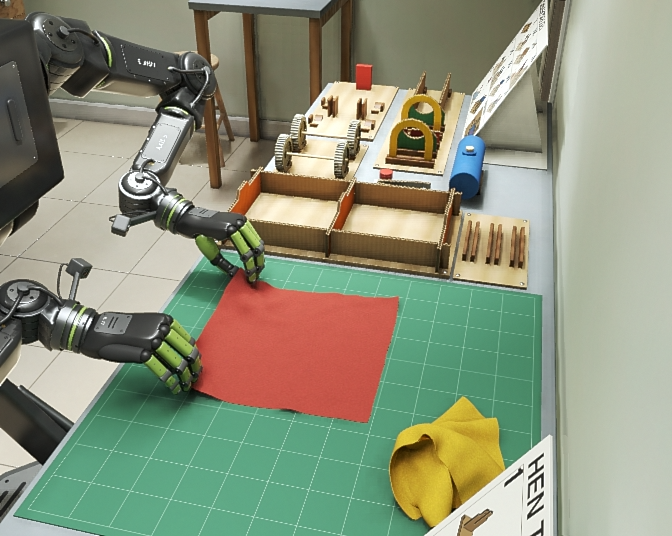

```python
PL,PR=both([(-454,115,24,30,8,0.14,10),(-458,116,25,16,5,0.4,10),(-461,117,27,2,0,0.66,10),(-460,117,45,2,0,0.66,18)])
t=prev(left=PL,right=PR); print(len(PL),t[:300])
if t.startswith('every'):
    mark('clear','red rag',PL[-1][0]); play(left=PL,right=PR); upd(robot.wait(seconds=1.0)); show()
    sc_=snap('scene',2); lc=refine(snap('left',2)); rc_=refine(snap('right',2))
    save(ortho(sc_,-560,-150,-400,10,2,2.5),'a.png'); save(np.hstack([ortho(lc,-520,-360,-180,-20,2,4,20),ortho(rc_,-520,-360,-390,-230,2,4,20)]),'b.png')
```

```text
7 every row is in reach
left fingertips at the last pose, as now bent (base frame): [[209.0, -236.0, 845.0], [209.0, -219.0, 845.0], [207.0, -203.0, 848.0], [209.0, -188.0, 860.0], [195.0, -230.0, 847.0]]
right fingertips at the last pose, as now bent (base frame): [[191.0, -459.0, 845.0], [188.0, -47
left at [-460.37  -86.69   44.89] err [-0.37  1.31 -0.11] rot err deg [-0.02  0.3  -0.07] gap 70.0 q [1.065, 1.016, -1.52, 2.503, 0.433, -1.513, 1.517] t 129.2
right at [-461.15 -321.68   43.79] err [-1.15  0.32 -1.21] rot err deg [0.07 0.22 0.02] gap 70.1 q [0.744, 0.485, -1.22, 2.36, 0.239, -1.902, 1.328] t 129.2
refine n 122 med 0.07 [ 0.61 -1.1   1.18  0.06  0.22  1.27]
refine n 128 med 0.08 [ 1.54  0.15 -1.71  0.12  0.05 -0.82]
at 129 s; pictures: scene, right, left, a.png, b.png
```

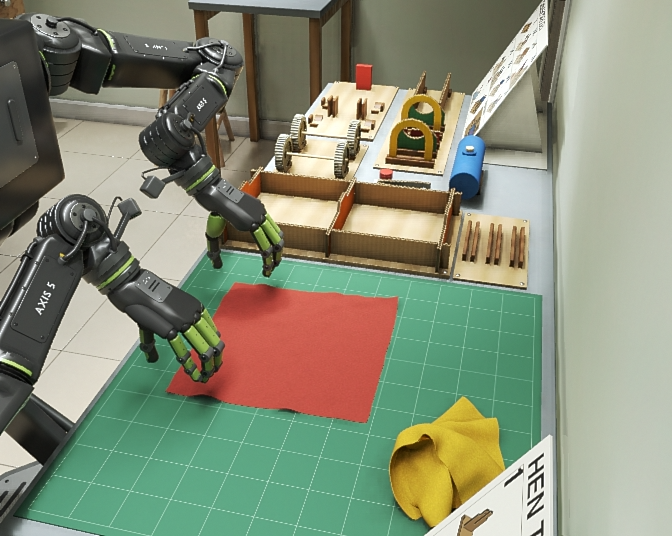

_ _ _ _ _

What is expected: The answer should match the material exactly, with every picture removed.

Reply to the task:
```python
PL,PR=both([(-454,115,24,30,8,0.14,10),(-458,116,25,16,5,0.4,10),(-461,117,27,2,0,0.66,10),(-460,117,45,2,0,0.66,18)])
t=prev(left=PL,right=PR); print(len(PL),t[:300])
if t.startswith('every'):
    mark('clear','red rag',PL[-1][0]); play(left=PL,right=PR); upd(robot.wait(seconds=1.0)); show()
    sc_=snap('scene',2); lc=refine(snap('left',2)); rc_=refine(snap('right',2))
    save(ortho(sc_,-560,-150,-400,10,2,2.5),'a.png'); save(np.hstack([ortho(lc,-520,-360,-180,-20,2,4,20),ortho(rc_,-520,-360,-390,-230,2,4,20)]),'b.png')
```

```text
7 every row is in reach
left fingertips at the last pose, as now bent (base frame): [[209.0, -236.0, 845.0], [209.0, -219.0, 845.0], [207.0, -203.0, 848.0], [209.0, -188.0, 860.0], [195.0, -230.0, 847.0]]
right fingertips at the last pose, as now bent (base frame): [[191.0, -459.0, 845.0], [188.0, -47
left at [-460.37  -86.69   44.89] err [-0.37  1.31 -0.11] rot err deg [-0.02  0.3  -0.07] gap 70.0 q [1.065, 1.016, -1.52, 2.503, 0.433, -1.513, 1.517] t 129.2
right at [-461.15 -321.68   43.79] err [-1.15  0.32 -1.21] rot err deg [0.07 0.22 0.02] gap 70.1 q [0.744, 0.485, -1.22, 2.36, 0.239, -1.902, 1.328] t 129.2
refine n 122 med 0.07 [ 0.61 -1.1   1.18  0.06  0.22  1.27]
refine n 128 med 0.08 [ 1.54  0.15 -1.71  0.12  0.05 -0.82]
at 129 s; pictures: scene, right, left, a.png, b.png
```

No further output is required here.